Split Payment CBS: o que o Decreto 12.955/2026 muda na prática
Gestão FiscalEm 29 de abril de 2026, o governo publicou o Decreto nº 12.955/2026 — 620 artigos que transformaram a Reforma Tributária de princípio em obrigação operacional. É o primeiro regulamento presidencial da CBS (Contribuição sobre Bens e Serviços), substituta federal do PIS e da COFINS.
O ponto mais disruptivo é o split payment: em vez de receber o valor cheio e recolher o tributo depois, o fornecedor recebe já o valor líquido. Quem segrega e repassa a CBS ao fisco é o prestador de serviço de pagamento (PSP) — banco, adquirente ou fintech — no momento da liquidação financeira.
Os 12 arranjos e as 2 etapas
O decreto lista oficialmente 12 arranjos de pagamento sujeitos ao mecanismo. Os sete primeiros — boleto, Pix (QR dinâmico, estático, automático e por chave), TED e TEF — entram na Etapa 1, em 2027, de forma facultativa. Cartão de crédito, débito, pré-pago e voucher ficam para a Etapa 2, cujo início depende de ato conjunto da Receita Federal com o Comitê Gestor do IBS, ainda sem data.

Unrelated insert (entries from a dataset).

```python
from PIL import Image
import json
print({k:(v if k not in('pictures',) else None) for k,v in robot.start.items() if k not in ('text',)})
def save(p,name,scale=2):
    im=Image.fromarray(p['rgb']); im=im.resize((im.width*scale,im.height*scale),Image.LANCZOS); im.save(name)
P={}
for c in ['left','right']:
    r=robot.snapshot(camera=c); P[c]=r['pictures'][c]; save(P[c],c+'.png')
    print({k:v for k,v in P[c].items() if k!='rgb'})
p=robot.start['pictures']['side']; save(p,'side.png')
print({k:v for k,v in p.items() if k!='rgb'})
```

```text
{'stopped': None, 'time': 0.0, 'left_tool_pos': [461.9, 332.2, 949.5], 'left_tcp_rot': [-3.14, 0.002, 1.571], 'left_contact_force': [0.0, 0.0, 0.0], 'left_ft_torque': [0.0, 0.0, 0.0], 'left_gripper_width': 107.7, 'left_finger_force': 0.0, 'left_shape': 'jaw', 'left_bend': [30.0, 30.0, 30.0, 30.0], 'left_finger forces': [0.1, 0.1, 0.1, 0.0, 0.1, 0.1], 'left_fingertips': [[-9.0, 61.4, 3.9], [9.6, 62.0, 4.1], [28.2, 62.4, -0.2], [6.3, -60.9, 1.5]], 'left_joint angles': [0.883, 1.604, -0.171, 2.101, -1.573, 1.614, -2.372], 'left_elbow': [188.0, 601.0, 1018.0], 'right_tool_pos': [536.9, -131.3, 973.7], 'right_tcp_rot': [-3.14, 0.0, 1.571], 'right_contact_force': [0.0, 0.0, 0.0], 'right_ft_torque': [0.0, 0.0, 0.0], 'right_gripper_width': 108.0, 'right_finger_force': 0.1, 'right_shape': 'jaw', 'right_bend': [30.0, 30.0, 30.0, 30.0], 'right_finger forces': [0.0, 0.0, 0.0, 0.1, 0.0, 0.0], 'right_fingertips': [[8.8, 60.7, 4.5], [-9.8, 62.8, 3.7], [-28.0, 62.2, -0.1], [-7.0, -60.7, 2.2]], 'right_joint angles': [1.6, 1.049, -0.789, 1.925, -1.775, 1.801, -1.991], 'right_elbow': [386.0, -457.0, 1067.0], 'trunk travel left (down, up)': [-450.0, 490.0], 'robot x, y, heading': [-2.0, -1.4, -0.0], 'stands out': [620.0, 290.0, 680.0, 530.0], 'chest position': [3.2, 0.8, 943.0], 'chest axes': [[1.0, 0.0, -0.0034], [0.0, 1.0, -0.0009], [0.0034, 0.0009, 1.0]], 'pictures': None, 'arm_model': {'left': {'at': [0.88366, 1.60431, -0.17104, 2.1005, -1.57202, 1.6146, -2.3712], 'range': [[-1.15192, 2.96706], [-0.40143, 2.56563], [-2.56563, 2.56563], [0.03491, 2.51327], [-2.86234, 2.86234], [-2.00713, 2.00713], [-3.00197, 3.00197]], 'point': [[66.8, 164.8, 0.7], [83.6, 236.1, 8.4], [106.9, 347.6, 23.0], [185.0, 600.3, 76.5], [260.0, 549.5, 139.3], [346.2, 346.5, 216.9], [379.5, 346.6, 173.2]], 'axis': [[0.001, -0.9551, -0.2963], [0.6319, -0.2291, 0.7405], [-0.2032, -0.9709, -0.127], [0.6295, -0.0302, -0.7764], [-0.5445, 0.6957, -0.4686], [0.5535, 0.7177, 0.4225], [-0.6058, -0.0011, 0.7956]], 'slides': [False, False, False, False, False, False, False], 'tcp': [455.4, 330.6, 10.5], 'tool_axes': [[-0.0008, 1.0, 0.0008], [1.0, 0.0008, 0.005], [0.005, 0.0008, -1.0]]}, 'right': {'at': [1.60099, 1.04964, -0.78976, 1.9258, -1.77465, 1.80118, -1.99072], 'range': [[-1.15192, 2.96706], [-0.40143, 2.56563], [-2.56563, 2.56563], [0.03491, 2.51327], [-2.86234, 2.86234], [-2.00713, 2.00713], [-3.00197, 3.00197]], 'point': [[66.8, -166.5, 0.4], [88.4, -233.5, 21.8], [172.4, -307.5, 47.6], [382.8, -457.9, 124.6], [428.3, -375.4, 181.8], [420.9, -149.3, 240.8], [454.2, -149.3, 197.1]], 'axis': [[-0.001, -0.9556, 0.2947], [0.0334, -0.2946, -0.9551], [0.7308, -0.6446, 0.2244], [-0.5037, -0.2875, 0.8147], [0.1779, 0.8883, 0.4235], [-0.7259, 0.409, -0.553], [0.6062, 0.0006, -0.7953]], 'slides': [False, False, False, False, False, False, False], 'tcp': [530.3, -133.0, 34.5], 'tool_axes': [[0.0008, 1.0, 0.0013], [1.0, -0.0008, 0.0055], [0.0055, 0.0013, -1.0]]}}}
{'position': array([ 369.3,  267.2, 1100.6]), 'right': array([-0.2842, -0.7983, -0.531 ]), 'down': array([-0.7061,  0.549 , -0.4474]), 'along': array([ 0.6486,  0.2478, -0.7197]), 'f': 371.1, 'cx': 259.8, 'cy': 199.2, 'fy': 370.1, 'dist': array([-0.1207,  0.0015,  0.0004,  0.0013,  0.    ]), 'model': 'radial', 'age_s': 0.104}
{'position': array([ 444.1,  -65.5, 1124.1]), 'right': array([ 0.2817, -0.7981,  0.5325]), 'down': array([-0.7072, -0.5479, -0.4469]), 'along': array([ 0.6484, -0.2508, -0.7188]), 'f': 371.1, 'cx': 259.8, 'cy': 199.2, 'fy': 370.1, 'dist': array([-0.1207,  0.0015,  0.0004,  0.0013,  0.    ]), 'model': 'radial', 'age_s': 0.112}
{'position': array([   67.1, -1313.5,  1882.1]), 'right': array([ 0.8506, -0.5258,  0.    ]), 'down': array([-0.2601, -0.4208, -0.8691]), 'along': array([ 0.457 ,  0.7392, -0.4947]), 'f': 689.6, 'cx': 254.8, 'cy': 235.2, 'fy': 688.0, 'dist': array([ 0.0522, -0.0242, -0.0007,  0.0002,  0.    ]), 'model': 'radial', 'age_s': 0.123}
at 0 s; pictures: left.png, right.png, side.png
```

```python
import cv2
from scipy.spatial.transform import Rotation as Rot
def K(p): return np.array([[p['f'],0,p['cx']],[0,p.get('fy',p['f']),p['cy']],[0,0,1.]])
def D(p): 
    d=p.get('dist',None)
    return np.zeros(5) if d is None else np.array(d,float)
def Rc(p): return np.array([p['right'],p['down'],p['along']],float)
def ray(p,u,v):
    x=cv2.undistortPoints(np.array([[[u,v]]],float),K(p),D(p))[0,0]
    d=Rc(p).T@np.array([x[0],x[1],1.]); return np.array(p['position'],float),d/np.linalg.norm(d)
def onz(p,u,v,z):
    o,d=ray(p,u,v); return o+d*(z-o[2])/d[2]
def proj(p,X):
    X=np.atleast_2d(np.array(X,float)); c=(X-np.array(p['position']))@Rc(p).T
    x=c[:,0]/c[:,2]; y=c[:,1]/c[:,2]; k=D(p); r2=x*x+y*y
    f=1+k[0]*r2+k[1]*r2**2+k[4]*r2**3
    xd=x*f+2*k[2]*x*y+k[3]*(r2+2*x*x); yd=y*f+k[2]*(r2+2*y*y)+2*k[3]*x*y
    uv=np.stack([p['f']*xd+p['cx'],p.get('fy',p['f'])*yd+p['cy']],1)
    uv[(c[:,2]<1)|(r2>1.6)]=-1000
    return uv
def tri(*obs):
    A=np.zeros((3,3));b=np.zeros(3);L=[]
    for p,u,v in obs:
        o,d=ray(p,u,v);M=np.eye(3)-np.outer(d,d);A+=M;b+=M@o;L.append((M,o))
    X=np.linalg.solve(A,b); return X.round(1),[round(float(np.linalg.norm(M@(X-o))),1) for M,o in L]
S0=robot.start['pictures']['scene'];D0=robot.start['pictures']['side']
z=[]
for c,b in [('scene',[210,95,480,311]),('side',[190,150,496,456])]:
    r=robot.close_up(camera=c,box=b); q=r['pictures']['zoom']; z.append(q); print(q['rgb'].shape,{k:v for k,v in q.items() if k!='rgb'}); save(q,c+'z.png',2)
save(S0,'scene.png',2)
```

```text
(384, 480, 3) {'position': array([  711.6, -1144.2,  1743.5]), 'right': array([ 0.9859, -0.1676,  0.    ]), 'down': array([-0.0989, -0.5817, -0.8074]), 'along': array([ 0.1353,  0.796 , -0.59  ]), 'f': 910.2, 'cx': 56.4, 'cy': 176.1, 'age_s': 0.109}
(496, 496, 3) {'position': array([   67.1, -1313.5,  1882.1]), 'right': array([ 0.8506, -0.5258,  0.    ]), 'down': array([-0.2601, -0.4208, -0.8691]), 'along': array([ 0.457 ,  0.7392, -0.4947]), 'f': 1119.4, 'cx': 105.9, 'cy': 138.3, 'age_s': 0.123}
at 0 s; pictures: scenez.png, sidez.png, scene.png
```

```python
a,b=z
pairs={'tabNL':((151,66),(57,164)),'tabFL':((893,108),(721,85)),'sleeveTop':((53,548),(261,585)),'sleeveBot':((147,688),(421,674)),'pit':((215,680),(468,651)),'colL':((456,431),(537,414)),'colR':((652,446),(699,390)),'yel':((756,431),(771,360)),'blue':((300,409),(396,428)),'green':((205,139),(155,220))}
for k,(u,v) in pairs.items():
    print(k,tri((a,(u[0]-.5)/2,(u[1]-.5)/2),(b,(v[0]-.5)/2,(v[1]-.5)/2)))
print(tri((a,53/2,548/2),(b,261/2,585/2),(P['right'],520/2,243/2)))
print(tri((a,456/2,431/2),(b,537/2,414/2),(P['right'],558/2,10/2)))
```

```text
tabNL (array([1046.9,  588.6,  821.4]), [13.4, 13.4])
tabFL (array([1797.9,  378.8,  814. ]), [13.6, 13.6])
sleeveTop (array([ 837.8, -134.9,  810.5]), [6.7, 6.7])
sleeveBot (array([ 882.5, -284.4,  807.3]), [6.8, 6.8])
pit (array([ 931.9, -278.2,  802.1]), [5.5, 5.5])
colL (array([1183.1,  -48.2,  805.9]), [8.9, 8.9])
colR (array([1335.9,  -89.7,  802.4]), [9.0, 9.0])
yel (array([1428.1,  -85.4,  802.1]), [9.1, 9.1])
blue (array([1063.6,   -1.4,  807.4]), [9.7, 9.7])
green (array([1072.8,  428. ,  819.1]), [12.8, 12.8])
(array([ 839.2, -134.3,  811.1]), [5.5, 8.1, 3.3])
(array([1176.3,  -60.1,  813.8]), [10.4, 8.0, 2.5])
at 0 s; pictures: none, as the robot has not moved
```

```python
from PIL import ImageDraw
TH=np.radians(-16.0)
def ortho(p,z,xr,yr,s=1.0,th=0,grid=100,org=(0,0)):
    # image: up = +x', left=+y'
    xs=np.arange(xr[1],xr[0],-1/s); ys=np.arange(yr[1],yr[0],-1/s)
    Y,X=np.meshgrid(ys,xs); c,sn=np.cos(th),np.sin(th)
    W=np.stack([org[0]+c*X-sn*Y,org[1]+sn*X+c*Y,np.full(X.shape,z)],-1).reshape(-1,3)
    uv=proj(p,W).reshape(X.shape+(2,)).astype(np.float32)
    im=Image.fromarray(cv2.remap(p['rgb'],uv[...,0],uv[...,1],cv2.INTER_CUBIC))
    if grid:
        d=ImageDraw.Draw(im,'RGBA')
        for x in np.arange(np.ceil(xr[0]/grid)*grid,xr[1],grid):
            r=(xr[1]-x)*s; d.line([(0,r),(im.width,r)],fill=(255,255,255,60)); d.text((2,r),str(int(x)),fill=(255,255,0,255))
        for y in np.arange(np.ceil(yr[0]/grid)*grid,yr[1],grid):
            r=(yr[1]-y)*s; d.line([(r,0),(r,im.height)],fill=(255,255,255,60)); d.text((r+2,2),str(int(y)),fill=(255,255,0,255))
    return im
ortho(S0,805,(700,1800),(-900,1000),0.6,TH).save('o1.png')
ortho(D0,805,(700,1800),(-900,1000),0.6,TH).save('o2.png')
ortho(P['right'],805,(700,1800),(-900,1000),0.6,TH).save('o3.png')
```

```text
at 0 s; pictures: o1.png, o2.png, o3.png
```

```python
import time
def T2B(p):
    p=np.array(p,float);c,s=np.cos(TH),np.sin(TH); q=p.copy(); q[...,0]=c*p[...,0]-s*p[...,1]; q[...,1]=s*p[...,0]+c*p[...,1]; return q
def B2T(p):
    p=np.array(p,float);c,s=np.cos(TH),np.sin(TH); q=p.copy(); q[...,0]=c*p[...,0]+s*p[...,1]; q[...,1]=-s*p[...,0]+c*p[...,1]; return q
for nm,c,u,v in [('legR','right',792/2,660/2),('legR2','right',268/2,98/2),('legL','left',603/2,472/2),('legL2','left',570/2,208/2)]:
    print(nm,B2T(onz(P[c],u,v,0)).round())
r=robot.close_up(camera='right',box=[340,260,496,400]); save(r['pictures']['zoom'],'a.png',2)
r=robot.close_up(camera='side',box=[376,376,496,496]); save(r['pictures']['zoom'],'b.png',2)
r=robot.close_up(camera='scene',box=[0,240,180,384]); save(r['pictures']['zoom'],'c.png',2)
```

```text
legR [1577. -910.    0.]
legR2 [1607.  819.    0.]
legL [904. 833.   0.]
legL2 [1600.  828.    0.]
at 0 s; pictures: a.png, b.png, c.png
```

A armadilha do procedimento simplificado
Há dois procedimentos: o padrão, que exige vínculo direto entre nota fiscal e pagamento, e o simplificado, que aplica um percentual fixo sem esse vínculo.
O risco está no art. 30, §3º: se a transação for originada sem identificar os valores de CBS, a opção pelo simplificado é automática. E o §7º, II é claro: o recolhimento via simplificado não gera direito ao crédito para o adquirente do regime regular. Em operações de alto volume, a perda acumulada pode ser expressiva.
Créditos, ressarcimento e conformidade
O crédito nasce vinculado à extinção do débito — não basta ter a nota; o débito precisa ter sido extinto. Créditos têm prazo de uso de 5 anos.
Para ressarcimento de saldos credores, os prazos são escalonados: 30 dias para contribuintes em programas de conformidade da Receita Federal, 60 dias para créditos de ativo imobilizado e 180 dias nos demais casos. Se a Receita não se manifestar no prazo, o ressarcimento é automático nos 15 dias seguintes, com correção pela Selic.
O que sua empresa precisa fazer agora
A fiscalização de CBS e IBS pode ocorrer em até 90 dias da publicação do decreto. O tempo de adaptação sem consequências está em andamento.
Prioridades imediatas: mapear os meios de pagamento utilizados e onde o split payment vai impactar; auditar cadastros fiscais (CNPJ errado pode significar crédito perdido); avaliar a integração entre ERP e sistemas de pagamento; e simular o impacto da perda do float no capital de giro.
A reforma não é mais uma discussão futura. Está regulamentada, com prazo de fiscalização contando. Quem agir agora chega a 2027 preparado. Quem esperar corre contra o tempo — e contra o caixa.